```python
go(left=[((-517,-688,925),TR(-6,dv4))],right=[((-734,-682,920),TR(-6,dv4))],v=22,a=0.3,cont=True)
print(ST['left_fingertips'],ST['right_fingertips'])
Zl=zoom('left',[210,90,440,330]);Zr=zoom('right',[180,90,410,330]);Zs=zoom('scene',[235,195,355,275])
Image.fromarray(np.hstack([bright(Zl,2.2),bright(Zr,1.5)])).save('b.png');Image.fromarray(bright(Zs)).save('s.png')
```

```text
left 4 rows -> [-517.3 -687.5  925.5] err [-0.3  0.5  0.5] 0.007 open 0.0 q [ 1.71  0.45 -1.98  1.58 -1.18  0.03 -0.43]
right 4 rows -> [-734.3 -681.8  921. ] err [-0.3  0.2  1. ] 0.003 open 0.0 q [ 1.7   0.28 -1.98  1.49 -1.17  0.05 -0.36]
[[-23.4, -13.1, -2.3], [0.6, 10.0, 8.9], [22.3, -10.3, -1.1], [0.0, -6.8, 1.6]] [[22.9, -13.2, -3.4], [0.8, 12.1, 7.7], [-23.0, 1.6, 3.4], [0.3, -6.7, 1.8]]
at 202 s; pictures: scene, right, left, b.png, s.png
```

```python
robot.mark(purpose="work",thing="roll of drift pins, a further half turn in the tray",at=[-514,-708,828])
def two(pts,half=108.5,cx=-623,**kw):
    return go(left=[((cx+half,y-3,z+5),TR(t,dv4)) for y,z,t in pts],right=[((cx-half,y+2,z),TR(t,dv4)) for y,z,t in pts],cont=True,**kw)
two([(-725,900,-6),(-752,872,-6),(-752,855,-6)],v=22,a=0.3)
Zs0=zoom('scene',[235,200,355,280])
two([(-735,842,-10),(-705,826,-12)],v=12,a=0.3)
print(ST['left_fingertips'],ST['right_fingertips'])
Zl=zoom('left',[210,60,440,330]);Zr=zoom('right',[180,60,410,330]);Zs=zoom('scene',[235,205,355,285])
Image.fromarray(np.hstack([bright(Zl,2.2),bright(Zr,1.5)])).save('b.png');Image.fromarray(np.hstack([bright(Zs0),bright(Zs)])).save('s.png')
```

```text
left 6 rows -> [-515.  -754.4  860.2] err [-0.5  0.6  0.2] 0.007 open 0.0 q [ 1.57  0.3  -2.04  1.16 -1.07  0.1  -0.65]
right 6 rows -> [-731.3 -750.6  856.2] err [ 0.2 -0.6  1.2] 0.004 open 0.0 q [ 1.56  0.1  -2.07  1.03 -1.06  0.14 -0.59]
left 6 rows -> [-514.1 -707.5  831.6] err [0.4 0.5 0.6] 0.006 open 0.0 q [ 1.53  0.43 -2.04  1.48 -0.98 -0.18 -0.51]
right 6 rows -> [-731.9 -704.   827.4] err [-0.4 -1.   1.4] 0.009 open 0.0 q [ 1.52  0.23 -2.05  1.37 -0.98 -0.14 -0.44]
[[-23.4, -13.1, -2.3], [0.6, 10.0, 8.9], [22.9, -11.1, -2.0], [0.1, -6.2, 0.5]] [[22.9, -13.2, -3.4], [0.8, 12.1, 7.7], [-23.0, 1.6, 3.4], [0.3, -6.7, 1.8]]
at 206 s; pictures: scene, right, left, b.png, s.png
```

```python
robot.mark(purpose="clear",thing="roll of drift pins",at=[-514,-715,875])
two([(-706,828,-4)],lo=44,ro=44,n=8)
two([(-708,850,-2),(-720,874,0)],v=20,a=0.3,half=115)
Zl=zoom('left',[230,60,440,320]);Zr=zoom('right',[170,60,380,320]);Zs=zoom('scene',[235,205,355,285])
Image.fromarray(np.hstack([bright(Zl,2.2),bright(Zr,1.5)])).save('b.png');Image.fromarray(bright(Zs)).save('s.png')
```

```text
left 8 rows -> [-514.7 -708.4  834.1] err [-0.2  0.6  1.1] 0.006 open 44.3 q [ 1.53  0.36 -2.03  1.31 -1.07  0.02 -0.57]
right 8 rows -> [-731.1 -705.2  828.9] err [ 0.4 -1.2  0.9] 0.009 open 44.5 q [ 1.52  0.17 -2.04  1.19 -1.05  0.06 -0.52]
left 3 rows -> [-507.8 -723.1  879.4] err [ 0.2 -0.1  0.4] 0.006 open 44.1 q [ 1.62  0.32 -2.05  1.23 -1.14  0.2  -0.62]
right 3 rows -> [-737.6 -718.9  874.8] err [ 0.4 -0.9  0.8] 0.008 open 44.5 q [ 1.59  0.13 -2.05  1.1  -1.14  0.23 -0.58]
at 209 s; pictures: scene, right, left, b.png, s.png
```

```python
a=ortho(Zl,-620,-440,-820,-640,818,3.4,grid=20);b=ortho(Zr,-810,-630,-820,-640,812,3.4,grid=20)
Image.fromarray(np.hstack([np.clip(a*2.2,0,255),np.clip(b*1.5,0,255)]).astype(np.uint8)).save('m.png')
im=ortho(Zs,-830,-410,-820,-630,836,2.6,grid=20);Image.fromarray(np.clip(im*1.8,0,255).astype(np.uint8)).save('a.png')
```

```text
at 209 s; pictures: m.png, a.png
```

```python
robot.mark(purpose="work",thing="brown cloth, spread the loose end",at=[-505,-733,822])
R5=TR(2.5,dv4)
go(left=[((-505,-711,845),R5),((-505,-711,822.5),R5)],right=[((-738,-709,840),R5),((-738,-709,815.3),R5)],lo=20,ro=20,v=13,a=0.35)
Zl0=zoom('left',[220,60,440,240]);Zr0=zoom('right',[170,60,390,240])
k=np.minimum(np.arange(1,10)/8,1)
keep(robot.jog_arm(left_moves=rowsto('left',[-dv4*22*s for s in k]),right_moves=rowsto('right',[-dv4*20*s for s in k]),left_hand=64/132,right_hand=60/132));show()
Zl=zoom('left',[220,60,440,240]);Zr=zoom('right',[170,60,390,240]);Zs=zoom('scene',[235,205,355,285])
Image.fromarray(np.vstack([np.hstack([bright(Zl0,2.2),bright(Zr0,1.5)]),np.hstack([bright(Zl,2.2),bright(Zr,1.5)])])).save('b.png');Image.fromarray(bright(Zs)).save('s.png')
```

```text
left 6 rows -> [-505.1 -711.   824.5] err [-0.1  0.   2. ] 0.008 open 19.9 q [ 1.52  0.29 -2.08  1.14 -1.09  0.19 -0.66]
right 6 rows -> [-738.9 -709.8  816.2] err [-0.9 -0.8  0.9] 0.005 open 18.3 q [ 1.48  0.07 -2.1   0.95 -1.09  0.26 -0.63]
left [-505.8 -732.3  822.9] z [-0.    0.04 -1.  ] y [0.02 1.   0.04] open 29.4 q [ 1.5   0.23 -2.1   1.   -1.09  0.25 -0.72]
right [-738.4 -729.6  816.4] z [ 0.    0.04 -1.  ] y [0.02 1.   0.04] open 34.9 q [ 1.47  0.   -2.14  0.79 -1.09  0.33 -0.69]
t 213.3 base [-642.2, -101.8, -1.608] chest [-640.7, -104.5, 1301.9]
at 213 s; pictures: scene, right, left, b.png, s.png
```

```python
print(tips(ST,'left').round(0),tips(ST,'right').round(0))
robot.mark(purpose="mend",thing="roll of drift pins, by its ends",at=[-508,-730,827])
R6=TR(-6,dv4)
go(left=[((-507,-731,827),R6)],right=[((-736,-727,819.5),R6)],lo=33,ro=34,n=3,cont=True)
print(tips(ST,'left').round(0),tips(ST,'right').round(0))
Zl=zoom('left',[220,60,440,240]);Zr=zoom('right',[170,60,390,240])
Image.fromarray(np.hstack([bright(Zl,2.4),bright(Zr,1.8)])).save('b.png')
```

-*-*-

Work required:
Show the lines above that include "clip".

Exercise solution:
Image.fromarray(np.hstack([np.clip(a*2.2,0,255),np.clip(b*1.5,0,255)]).astype(np.uint8)).save('m.png')
im=ortho(Zs,-830,-410,-820,-630,836,2.6,grid=20);Image.fromarray(np.clip(im*1.8,0,255).astype(np.uint8)).save('a.png')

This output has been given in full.